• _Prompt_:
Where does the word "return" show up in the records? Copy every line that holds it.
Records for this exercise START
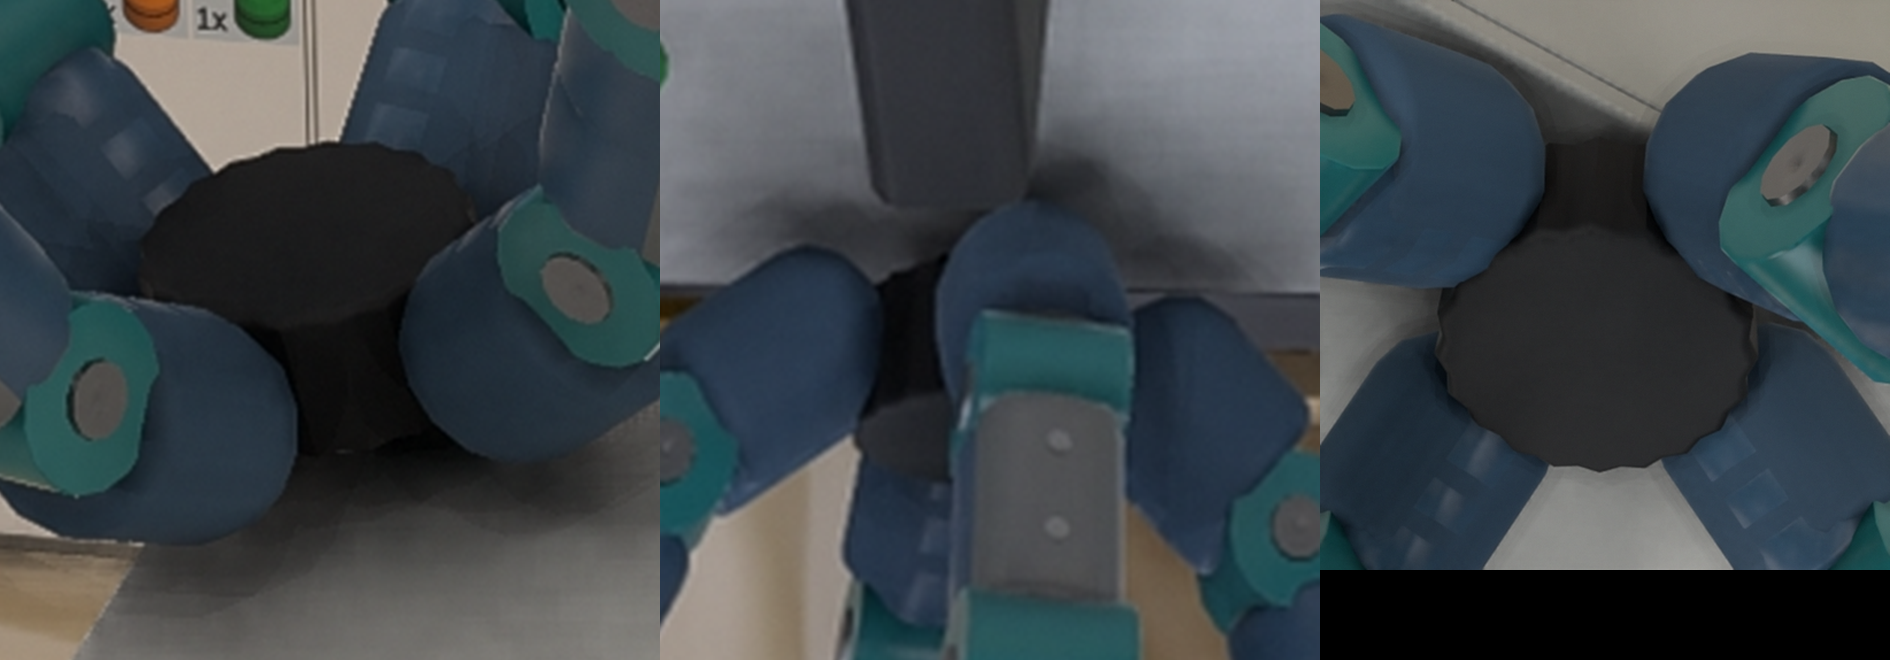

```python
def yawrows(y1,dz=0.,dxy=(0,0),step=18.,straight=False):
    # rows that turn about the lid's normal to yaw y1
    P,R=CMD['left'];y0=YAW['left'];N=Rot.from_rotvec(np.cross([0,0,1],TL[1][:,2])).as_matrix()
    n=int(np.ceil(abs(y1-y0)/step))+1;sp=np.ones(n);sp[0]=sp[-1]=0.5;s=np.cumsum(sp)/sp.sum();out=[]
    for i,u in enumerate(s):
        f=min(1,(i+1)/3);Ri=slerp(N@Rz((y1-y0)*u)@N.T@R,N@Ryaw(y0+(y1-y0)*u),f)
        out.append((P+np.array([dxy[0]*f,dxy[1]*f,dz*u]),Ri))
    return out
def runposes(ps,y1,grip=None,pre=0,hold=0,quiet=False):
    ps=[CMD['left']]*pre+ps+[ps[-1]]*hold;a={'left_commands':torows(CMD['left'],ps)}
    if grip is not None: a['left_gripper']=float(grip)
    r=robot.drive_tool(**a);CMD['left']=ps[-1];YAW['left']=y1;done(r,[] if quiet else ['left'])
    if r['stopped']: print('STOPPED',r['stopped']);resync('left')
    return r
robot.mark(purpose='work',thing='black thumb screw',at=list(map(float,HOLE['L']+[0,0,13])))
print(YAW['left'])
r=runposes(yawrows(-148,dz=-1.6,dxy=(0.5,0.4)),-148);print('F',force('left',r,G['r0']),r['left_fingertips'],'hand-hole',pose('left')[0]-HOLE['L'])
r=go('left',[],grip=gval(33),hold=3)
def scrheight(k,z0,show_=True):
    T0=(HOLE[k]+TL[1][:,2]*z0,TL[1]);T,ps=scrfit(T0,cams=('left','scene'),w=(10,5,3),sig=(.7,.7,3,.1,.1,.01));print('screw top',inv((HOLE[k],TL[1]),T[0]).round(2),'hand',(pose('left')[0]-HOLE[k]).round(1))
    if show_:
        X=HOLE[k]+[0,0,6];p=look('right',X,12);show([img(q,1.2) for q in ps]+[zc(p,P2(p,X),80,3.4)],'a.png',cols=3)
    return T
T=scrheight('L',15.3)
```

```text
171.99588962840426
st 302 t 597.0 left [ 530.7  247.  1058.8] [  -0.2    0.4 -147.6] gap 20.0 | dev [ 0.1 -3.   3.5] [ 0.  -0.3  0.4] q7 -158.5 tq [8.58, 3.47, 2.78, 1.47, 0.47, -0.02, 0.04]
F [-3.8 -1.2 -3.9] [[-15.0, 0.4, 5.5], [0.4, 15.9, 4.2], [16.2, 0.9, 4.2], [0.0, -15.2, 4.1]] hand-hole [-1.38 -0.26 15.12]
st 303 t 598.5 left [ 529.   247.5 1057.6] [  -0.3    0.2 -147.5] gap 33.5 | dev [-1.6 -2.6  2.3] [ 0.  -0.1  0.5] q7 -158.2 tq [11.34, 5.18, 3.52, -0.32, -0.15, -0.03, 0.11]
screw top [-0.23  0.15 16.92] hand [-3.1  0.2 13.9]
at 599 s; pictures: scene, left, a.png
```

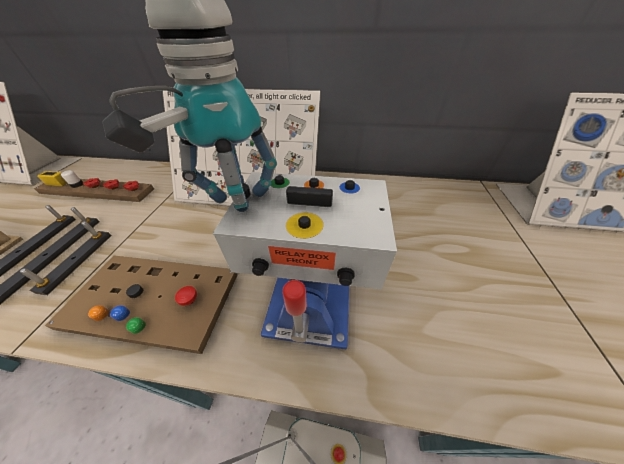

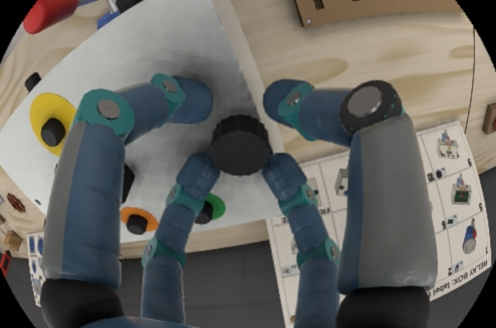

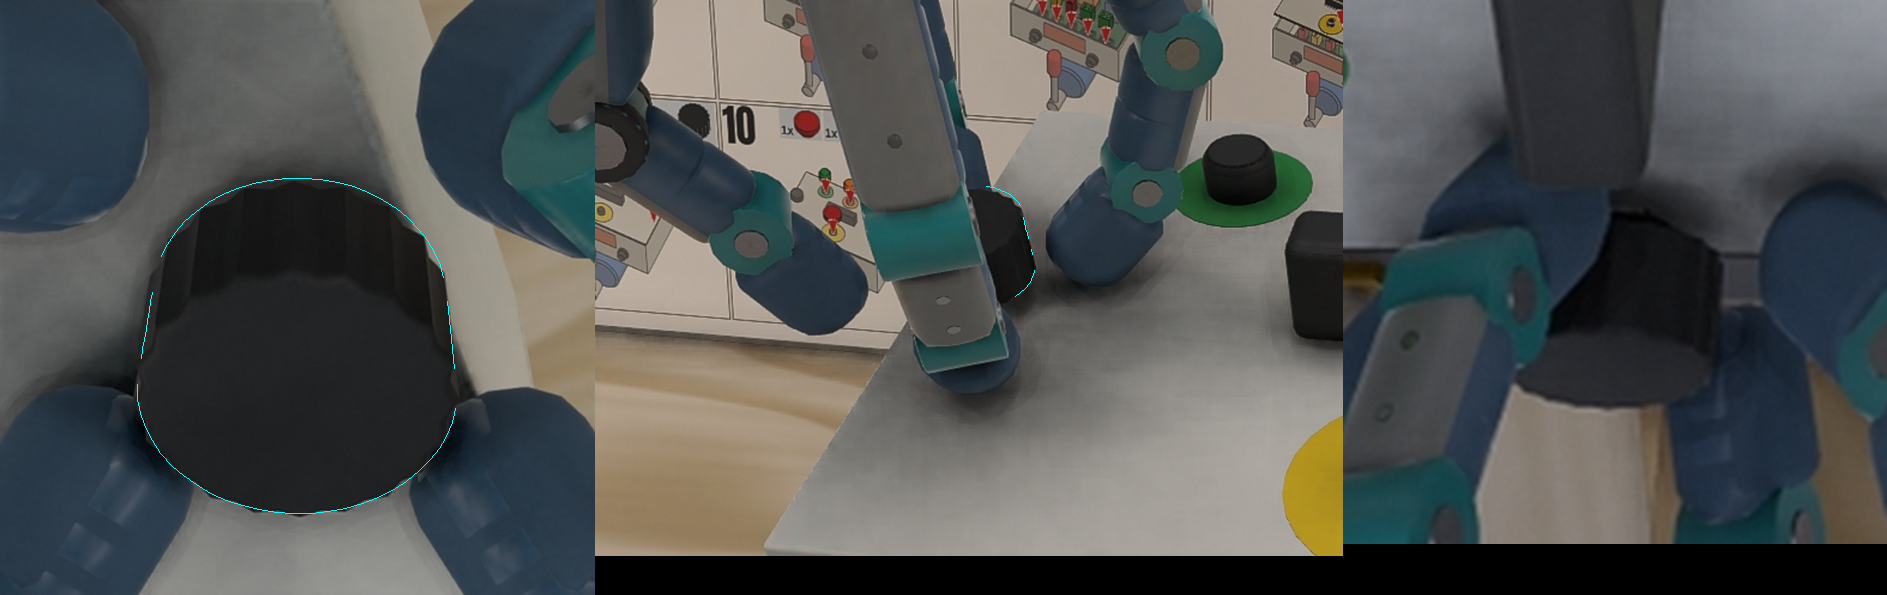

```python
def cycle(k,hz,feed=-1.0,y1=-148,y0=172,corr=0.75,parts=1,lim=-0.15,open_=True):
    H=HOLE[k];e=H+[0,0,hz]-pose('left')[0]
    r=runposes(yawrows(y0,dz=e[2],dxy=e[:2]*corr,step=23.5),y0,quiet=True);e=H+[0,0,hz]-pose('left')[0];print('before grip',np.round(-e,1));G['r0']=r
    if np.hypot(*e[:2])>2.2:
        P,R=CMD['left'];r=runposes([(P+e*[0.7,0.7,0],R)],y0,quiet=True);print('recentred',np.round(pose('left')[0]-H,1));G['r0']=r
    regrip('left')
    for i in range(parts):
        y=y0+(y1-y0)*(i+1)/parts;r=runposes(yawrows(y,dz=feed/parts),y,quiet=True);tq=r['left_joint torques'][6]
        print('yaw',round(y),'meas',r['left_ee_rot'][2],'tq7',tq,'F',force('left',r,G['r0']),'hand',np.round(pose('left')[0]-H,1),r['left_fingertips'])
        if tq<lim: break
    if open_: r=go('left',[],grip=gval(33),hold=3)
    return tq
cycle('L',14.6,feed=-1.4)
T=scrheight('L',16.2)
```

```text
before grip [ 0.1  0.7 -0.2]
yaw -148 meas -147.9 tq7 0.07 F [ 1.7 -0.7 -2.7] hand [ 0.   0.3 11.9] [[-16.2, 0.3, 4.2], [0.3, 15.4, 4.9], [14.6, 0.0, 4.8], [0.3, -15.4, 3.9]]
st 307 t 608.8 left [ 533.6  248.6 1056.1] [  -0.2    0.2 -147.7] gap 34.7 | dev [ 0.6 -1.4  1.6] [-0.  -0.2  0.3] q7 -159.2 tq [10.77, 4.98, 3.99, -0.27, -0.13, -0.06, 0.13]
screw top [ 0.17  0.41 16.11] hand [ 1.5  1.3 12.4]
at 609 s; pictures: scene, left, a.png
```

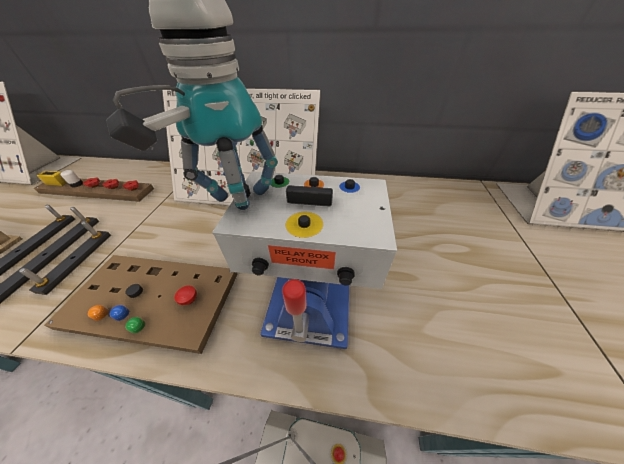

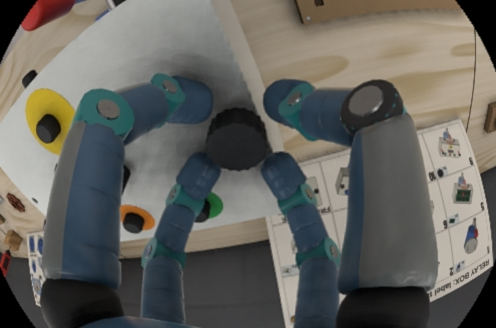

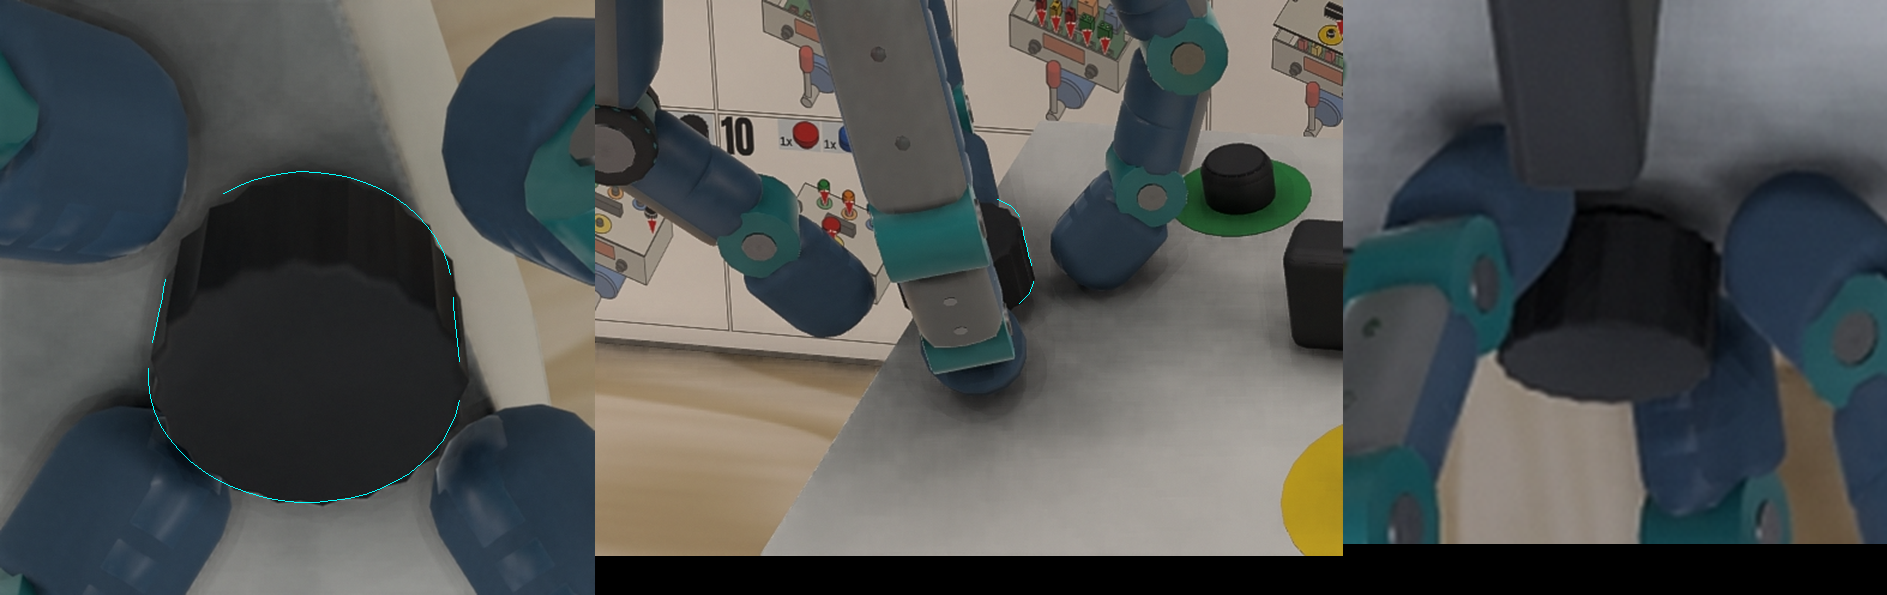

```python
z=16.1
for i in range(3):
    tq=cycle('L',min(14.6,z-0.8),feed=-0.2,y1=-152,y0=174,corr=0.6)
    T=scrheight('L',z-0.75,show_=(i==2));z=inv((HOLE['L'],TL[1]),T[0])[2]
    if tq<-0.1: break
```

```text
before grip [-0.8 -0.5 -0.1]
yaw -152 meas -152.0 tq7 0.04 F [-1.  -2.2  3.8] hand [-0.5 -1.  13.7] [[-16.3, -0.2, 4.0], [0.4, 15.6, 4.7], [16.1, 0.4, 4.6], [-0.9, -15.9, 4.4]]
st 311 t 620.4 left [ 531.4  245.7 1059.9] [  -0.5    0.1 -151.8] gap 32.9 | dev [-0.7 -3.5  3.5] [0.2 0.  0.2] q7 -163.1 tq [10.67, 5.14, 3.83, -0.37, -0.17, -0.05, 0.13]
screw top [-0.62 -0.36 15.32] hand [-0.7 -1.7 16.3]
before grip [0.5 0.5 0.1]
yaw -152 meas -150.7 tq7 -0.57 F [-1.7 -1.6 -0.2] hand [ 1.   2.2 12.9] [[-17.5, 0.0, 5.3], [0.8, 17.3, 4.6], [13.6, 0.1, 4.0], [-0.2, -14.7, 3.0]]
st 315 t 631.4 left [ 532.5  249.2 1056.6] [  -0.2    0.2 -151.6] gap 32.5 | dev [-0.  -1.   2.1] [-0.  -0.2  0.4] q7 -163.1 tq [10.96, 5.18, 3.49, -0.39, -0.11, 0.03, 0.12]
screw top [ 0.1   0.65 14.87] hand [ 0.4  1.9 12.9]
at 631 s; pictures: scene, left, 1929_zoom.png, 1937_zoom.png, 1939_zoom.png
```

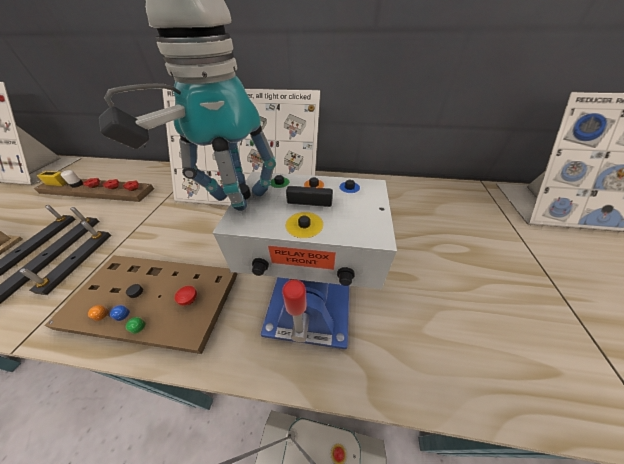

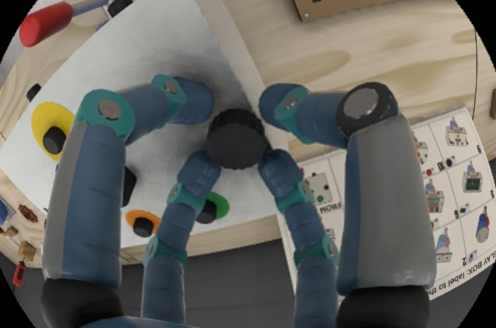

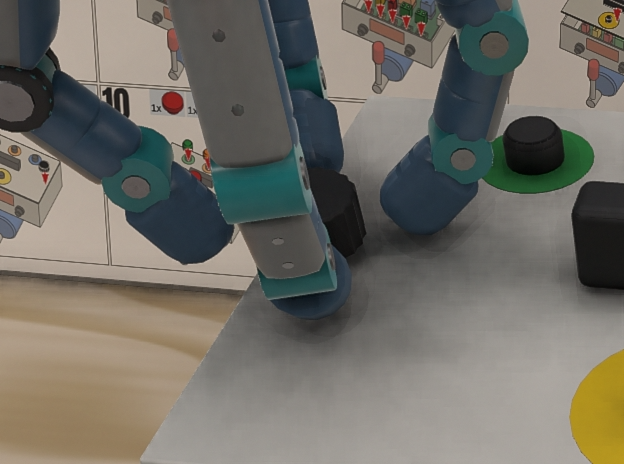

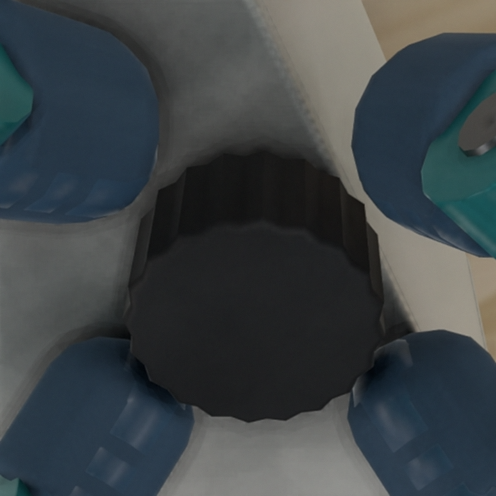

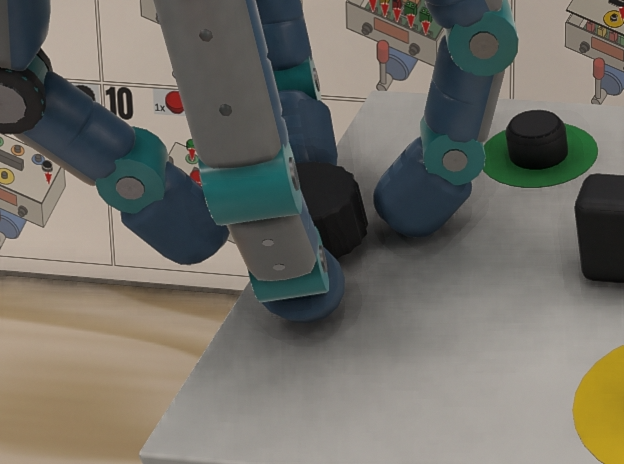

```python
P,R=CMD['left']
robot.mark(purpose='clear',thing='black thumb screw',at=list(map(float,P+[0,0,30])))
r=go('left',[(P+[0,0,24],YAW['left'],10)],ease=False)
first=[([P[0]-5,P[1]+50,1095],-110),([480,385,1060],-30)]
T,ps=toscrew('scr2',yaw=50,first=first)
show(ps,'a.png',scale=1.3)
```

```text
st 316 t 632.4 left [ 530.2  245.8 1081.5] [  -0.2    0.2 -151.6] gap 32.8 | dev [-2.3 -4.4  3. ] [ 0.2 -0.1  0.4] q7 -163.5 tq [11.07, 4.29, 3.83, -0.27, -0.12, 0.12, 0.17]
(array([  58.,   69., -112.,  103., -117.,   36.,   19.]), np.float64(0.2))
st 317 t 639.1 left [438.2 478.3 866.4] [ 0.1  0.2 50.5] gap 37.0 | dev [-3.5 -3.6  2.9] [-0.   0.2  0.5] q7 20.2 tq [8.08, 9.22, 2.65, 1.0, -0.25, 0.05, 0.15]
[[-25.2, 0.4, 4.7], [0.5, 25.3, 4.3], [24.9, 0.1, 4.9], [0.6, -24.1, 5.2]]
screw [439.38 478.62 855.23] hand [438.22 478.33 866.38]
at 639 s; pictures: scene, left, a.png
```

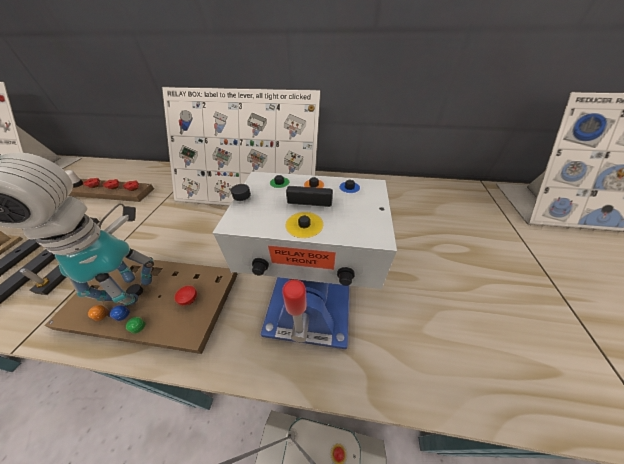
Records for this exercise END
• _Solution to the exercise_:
    return out
    return r
    return T
    return tq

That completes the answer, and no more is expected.